I am testing to see if I can import EDI demand into our upgraded 10.2 test environment. I believe I have the scheduled task set up properly to run every 30 minutes. It even tells me it has already run once since I’ve set it up:
Everything looks to be setup correctly for the schedule, but it looks as though you have not actually submitted a Task to that schedule. IF you look below, the schedule is expanded to show tasks. Once you do this, I think you will see the actually you want to see in the Task Agent.
PS - all those immediate run requests that have no tasks - you can delete them from the Agent.
After you’ve made the schedule, select it from the list on the process window. Don’t forget to check the recurring box if you want it to run more than just once. And I suggest adding a comment in the User Description
The “Last Run On” just means the last time the schedule fired. But since your’s has no tasks, it “fired” - doing nothing more than just setting the next run on date and time.

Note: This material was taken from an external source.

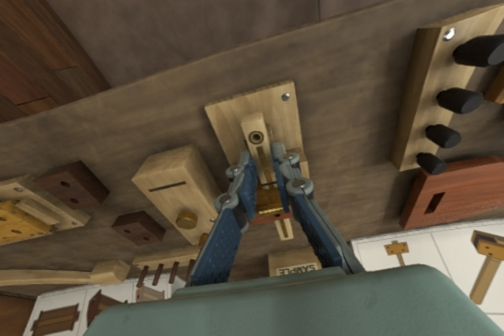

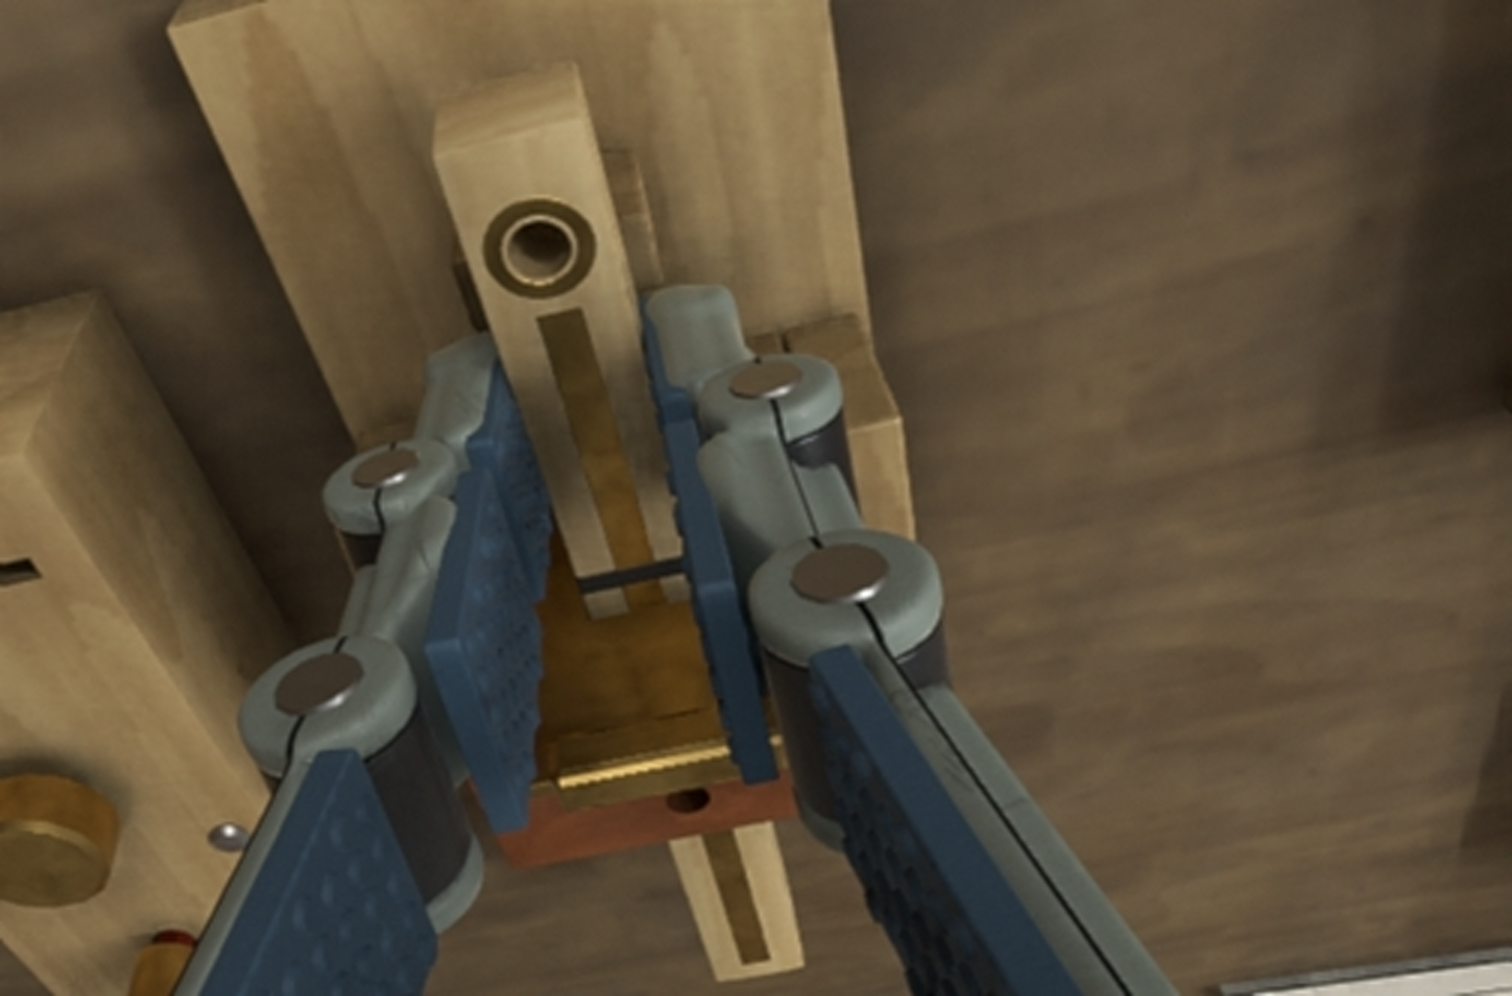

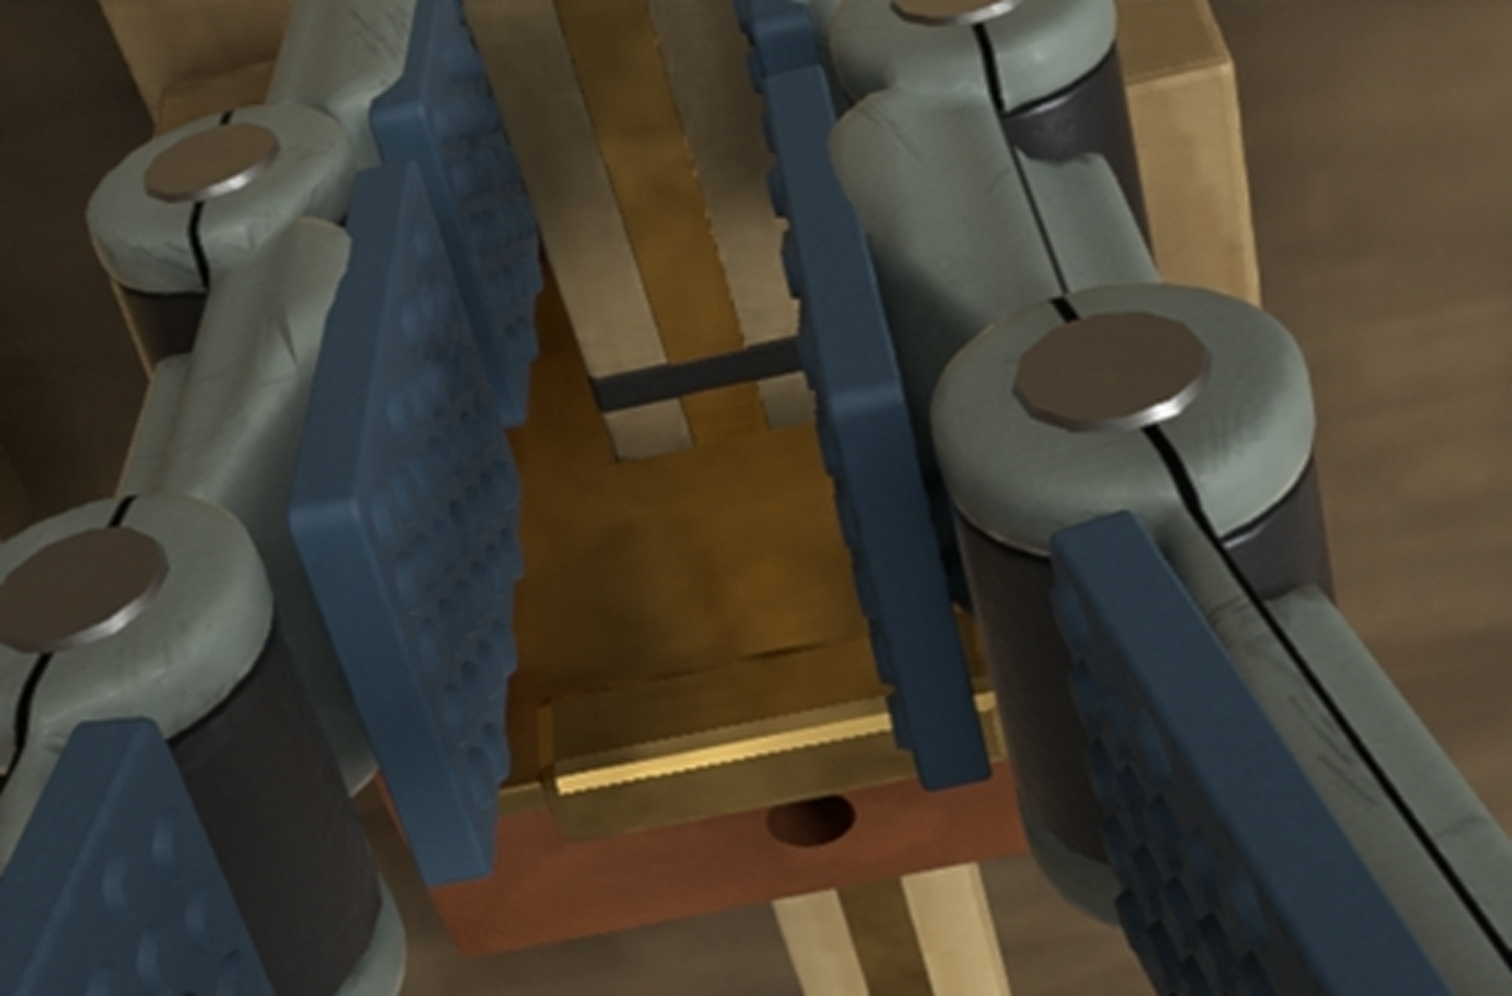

I was just reading the Help entry for Import EDI Demand Process, and something doesn’t seem clear. Hopefully an expert will chime in on this…
The process can be configured for “Continuous running”, with a Processing delay. The help says:
Select the Continuous Processing check box if you want the Import EDI Demand Process to run continuously in the background, and enter the Continuous Processing Delay .
That seems like it only requires being submitted once (and not on a schedule). And would continue to run in the background (not sure how one would stop it).
Where as you scheduling it, would have it run at the scheduled time and then stop. And then not run again until the next scheduled time (30 minutes later) in your case.
I’d have though that you need to just submit the Import EDI Demand Process with:
Calvin - you could do it either way. Having it run every 30 minutes on an interval schedule is the same as continuous with a 30-min delay.
So yes, Continuous processing checked, set for 30 min, submit via ‘Now’ works, but ALSO submit via a 'Startup" schedule - that way it’ll get queued everytime the Task Agent restarts.
For EDI, I might do the continuous but on a 5 minute delay instead - so things come in almost in real time and the 30 minutes mark doesn’t accumulate a bunch of things that need to be processed. The more it queues, the more you have to fix if it messes up.
If you do a submit via “now” it will simply stay ‘active’ in System Monitor but only process on your interval. To turn it off, you cancel that task from System Monitor.
When you submit via ‘startup’, the task will not be submitted for processing until the schedule triggers. So anything you want to run all the time (eg - Global Alert processing, or Multi-company Synch, or Enterprise Configurator Direct Synch) needs to be submitted both ways.
Also be aware some processes have problems with Continuous Processing. Multi-Company Direct server process being one of those. I would try it both ways, but keep an eye on the Continuous if you decide on that method.